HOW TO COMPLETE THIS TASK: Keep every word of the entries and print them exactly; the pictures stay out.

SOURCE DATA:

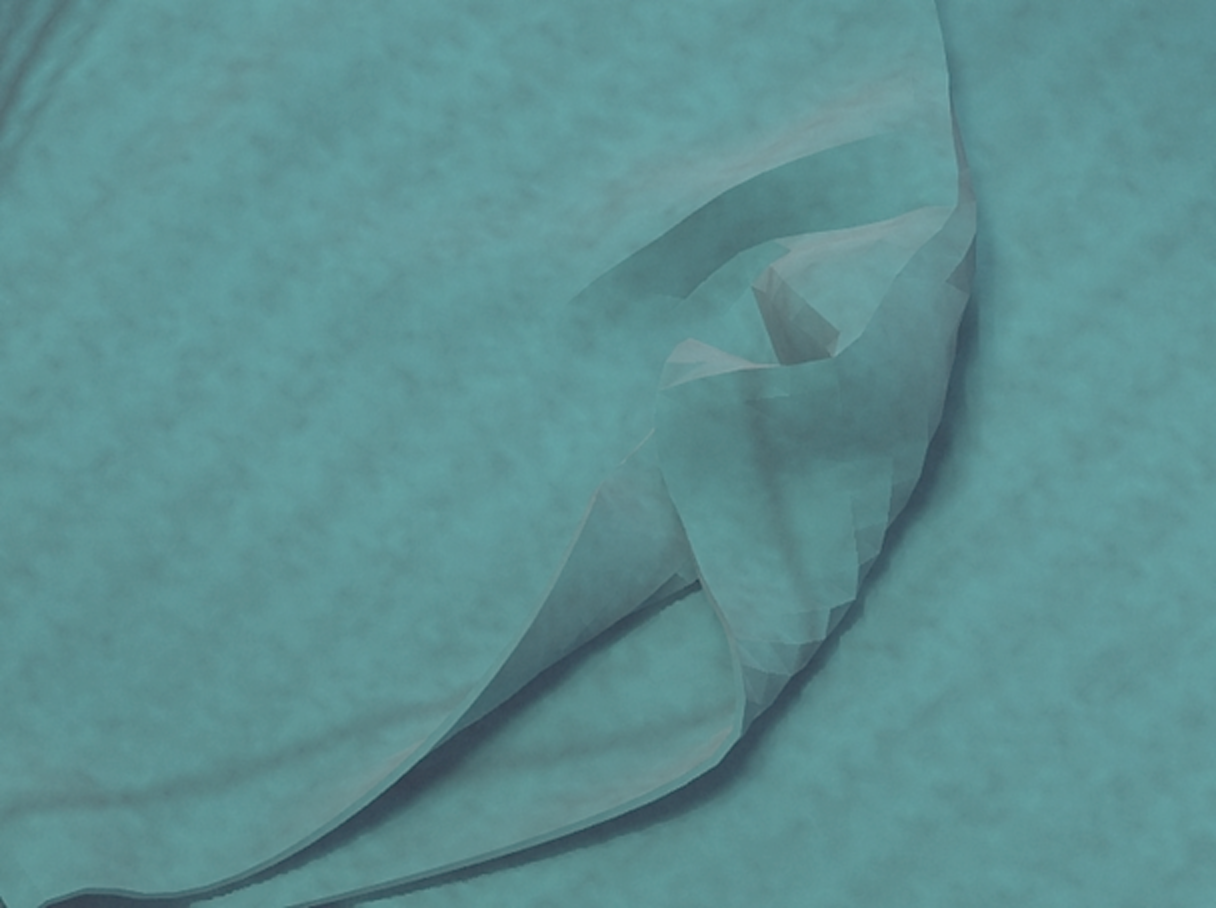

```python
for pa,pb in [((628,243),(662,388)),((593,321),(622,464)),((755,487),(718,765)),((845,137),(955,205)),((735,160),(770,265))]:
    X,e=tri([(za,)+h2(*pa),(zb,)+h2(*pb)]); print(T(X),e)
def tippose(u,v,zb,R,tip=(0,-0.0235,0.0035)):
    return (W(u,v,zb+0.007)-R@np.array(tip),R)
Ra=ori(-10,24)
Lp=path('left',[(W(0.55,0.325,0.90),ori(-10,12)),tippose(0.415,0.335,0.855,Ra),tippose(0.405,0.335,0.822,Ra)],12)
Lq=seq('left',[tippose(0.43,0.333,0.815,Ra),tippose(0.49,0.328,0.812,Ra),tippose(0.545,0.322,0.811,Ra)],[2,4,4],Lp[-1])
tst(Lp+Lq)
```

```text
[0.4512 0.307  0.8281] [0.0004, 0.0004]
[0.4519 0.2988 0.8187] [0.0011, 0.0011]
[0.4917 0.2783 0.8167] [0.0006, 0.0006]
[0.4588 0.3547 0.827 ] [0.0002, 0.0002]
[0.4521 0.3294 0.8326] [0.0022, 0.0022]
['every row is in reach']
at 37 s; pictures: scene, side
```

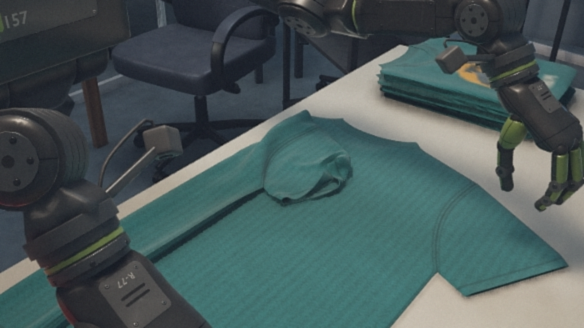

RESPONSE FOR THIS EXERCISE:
```python
for pa,pb in [((628,243),(662,388)),((593,321),(622,464)),((755,487),(718,765)),((845,137),(955,205)),((735,160),(770,265))]:
    X,e=tri([(za,)+h2(*pa),(zb,)+h2(*pb)]); print(T(X),e)
def tippose(u,v,zb,R,tip=(0,-0.0235,0.0035)):
    return (W(u,v,zb+0.007)-R@np.array(tip),R)
Ra=ori(-10,24)
Lp=path('left',[(W(0.55,0.325,0.90),ori(-10,12)),tippose(0.415,0.335,0.855,Ra),tippose(0.405,0.335,0.822,Ra)],12)
Lq=seq('left',[tippose(0.43,0.333,0.815,Ra),tippose(0.49,0.328,0.812,Ra),tippose(0.545,0.322,0.811,Ra)],[2,4,4],Lp[-1])
tst(Lp+Lq)
```

```text
[0.4512 0.307  0.8281] [0.0004, 0.0004]
[0.4519 0.2988 0.8187] [0.0011, 0.0011]
[0.4917 0.2783 0.8167] [0.0006, 0.0006]
[0.4588 0.3547 0.827 ] [0.0002, 0.0002]
[0.4521 0.3294 0.8326] [0.0022, 0.0022]
['every row is in reach']
at 37 s; pictures: scene, side
```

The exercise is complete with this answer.